What is the worst that can happen to you? If the government is set on a path of self-destruction, you will be fired. If that happens, wear it as a badge of honor, since your reputation will be enhanced and you will emerge looking like a hero. If you go along with the status quo, you will preside over the final destruction of what was Brazil's crown jewel and face the same fate as your predecessor. Unless the new CEO can come up with a way to remake the company, my guess is that, at least for the next few months, here is the song that will be playing out in the market:
Final Thoughts
There are always lessons to be learned from every calamity and Petrobras qualifies as a calamity.
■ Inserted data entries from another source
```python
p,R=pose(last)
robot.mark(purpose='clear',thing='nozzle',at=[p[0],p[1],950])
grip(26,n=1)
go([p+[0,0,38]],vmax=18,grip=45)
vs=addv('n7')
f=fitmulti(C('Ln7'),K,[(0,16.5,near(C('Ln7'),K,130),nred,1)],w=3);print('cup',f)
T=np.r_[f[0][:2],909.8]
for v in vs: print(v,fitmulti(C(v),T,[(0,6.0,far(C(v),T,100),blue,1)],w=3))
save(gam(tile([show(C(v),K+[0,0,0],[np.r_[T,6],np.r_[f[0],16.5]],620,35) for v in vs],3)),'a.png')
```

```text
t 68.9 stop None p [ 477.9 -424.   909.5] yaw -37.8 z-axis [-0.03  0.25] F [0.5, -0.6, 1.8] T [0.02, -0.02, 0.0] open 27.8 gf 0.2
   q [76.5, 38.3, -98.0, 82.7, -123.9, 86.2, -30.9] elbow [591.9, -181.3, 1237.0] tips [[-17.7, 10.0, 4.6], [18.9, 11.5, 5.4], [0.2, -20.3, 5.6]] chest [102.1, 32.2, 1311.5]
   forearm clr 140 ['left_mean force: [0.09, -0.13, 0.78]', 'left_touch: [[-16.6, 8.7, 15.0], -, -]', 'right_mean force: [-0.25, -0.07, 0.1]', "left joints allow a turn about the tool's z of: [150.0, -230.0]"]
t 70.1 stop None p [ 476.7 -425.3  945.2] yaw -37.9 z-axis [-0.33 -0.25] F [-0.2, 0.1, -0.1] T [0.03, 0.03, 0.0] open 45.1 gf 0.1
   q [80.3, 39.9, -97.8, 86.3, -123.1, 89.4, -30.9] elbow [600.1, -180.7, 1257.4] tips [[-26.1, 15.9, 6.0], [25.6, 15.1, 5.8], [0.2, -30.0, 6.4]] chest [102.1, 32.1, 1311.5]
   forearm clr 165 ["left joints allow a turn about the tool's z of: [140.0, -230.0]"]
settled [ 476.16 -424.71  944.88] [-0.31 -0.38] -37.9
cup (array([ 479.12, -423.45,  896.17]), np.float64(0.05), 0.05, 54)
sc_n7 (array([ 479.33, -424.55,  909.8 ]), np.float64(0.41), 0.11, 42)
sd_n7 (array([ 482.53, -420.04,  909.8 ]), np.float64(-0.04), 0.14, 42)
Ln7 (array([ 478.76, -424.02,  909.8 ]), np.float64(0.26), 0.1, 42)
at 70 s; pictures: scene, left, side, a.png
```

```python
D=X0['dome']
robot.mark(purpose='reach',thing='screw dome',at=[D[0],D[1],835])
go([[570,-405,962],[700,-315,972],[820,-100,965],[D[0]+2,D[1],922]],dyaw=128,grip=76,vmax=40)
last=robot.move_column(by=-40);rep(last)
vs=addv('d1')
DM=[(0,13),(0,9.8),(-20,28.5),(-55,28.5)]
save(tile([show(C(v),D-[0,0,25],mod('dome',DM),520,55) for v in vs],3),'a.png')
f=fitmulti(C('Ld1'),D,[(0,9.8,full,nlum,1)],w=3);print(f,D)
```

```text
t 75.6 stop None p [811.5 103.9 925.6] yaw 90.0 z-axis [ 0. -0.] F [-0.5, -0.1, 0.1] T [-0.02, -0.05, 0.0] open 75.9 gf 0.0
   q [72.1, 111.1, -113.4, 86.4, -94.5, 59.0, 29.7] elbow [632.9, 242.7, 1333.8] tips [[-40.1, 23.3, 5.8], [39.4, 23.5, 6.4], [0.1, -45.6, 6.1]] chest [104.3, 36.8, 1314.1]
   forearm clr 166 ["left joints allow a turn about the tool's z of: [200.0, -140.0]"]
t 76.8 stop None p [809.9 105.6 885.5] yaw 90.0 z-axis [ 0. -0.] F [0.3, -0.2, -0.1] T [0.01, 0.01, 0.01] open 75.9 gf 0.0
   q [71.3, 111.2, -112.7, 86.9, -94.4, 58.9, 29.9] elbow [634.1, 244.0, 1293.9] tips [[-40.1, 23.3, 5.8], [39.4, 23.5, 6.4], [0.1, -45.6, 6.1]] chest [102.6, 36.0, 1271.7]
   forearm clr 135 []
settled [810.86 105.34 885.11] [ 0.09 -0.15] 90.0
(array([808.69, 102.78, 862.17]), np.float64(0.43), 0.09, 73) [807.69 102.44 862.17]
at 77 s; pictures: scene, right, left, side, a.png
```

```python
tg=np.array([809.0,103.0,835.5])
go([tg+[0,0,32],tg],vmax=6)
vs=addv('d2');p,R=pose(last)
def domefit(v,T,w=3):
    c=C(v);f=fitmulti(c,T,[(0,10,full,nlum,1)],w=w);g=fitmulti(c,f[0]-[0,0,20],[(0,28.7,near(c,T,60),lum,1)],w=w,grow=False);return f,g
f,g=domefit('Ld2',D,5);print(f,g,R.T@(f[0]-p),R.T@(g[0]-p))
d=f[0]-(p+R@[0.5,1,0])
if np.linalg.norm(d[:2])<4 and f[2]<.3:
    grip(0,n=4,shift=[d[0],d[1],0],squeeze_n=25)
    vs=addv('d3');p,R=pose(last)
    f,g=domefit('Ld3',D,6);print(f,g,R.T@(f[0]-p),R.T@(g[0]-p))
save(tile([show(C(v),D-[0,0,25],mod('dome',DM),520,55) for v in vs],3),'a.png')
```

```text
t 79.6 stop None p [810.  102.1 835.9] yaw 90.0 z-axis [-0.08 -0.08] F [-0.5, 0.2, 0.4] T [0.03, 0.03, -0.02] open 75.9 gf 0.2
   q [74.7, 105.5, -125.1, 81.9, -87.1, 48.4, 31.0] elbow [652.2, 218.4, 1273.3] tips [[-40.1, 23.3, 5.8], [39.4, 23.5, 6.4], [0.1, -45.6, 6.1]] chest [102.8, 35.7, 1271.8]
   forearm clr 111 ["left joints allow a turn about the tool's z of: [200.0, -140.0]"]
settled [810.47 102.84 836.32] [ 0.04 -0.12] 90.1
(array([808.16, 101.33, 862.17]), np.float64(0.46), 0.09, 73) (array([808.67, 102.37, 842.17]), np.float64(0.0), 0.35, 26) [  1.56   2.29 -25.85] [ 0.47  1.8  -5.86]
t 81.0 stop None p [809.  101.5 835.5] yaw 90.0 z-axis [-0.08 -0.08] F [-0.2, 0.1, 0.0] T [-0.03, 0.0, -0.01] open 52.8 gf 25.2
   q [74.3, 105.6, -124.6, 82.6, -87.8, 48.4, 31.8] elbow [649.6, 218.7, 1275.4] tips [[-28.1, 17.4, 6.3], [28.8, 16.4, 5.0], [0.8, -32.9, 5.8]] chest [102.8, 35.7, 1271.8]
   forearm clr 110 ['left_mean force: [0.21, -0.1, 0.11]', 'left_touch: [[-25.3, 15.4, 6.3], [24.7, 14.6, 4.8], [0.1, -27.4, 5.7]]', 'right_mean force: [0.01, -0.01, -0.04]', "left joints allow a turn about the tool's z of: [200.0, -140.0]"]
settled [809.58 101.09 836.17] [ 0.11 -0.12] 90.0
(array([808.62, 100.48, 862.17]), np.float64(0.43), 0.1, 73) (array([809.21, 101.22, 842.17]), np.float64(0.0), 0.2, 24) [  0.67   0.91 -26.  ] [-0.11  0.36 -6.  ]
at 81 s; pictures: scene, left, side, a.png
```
The first is to recognize that there every reason to be skeptical when politicians claim "national interest" and meddle incessantly in public corporations. In most cases, what you have are political interests which may or may not coincide with national interests, where elected politicians and government officials use stockholder money to advance their standing. The second is that those who have labeled "value maximization" as the "dumbest idea" and pushed for stakeholder wealth maximization, a meaningless and misguided objective that only strategists and Davos organizers find attractive, as an alternative, should take a close look at Petrobras as a case study of stakeholder wealth maximization gone amok. In the last five years, Petrobras has enriched countless politicians and politically connected businesses, subsidized Brazilian car owners and provided jobs to tens of thousands of oil workers, leaving stockholders on the outside looking in. Anyone who argues that this is a net good for Brazil has clearly not grasped the damage that has been done to the country in the global market place by this fiasco.